Durante a votação, senadores destacaram a importância de ampliar mecanismos legais de proteção às mulheres. A senadora Damares Alves afirmou que o país precisa enfrentar a misoginia, mas alertou sobre a necessidade de equilibrar a medida com liberdade de expressão e segurança jurídica.

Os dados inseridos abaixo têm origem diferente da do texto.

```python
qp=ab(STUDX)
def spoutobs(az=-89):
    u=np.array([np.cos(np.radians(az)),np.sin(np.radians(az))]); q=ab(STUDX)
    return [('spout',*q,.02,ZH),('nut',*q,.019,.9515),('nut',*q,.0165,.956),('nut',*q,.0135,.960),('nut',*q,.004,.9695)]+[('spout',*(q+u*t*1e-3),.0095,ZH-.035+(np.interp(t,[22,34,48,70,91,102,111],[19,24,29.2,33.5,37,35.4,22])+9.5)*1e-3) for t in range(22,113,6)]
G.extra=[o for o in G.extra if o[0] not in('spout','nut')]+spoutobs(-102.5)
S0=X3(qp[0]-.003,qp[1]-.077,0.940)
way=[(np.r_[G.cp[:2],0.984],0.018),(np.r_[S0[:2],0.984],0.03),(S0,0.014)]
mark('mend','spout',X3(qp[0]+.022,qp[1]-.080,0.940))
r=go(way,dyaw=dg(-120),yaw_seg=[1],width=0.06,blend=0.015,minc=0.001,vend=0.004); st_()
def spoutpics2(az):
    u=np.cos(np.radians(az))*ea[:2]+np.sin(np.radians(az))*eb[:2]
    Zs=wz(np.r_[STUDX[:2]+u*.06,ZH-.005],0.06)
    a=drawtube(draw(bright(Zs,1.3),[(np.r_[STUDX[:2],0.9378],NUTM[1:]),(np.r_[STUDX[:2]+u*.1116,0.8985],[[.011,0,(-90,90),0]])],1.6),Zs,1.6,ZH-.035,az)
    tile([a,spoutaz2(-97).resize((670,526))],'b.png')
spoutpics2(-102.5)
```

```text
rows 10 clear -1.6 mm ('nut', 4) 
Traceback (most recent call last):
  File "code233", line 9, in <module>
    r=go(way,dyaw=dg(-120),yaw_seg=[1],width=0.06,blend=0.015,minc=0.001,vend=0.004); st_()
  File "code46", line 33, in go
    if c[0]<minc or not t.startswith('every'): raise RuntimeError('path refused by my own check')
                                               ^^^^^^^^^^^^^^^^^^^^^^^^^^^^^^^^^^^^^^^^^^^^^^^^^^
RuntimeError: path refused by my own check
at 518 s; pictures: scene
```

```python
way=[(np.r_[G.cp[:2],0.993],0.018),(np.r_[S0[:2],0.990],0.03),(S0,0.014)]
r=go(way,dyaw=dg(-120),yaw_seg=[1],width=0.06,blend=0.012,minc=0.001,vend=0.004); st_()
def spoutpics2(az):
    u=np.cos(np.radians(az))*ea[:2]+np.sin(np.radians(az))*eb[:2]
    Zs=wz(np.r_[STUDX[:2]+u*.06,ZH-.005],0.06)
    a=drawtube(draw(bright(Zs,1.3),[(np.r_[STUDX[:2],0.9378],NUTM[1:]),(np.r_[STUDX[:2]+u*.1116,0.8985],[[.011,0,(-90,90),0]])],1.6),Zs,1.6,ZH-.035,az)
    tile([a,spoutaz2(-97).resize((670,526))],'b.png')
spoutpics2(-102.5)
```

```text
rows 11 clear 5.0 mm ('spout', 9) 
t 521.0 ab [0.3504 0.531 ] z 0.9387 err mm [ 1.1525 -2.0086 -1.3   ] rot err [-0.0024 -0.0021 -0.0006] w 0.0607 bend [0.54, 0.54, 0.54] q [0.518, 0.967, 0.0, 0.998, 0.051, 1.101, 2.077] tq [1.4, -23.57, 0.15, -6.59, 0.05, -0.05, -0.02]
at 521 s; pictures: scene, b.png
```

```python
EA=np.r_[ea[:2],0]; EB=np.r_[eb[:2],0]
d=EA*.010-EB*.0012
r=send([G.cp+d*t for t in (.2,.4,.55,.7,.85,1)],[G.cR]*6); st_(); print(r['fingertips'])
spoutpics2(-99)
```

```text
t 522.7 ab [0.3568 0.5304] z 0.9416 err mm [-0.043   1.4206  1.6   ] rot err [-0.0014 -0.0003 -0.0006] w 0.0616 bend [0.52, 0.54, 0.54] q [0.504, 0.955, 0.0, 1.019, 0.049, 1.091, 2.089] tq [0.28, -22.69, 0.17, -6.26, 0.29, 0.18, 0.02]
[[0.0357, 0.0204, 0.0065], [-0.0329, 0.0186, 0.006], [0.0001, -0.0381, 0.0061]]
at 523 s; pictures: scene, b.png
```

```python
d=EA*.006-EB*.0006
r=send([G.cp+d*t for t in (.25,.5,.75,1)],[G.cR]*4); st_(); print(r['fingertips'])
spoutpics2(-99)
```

Com a aprovação no Senado, o próximo passo é a análise dos deputados federais. Caso seja aprovada e sancionada, a nova regra passará a vigorar em todo o país, tornando a misoginia crime inafiançável e imprescritível, equiparando-a formalmente ao racismo.

Como cada senador votou:

✅ Votaram Sim: Alessandro Vieira, Confúcio Moura, Eduardo Braga, Fernando Dueire, Fernando Farias, Ivete da Silveira, Jader Barbalho, Marcelo Castro, Renan Calheiros, Veneziano Vital do Rêgo, Eduardo Girão, Leila Barros, Weverton, Bruno Bonetti, Carlos Portinho, Dra. Eudócia, Eduardo Gomes, Flávio Bolsonaro, Izalci Lucas, Jaime Bagattoli, Marcio Bittar, Marcos Rogério, Wellington Fagundes, Wilder Morais, Carlos Viana, Giordano, Marcos do Val, Soraya Thronicke, Ciro Nogueira, Daniella Ribeiro, Esperidião Amin, Laércio Oliveira, Luis Carlos Heinze, Margareth Buzetti, Tereza Cristina, Ana Paula Lobato, Chico Rodrigues, Flávio Arns, Jorge Kajuru, Irajá, Jussara Lima, Lucas Barreto, Nelsinho Trad, Omar Aziz, Rodrigo Pacheco, Vanderlan Cardoso, Zenaide Maia, Oriovisto Guimarães, Plínio Valério, Styvenson Valentim, Augusta Brito, Beto Faro, Fabiano Contarato, Humberto Costa, Jaques Wagner, Paulo Paim, Randolfe Rodrigues, Rogério Carvalho, Teresa Leitão, Alan Rick, Cleitinho, Damares Alves, Hamilton Mourão, Roberta Acioly, Efraim Filho, Jayme Campos, Sergio Moro.

❌ Votaram Não: nenhum.

Ausentes ou justificadas: Astronauta Marcos Pontes, Magno Malta, Rogerio Marinho, Dr. Hiran, Cid Gomes, Eliziane Gama, Mara Gabrilli, Sérgio Petecão, Angelo Coronel, Professora Dorinha Seabra, Jorge Seif (presente em missão), Zequinha Marinho (atividade política/cultural), Otto Alencar (atividade política/cultural).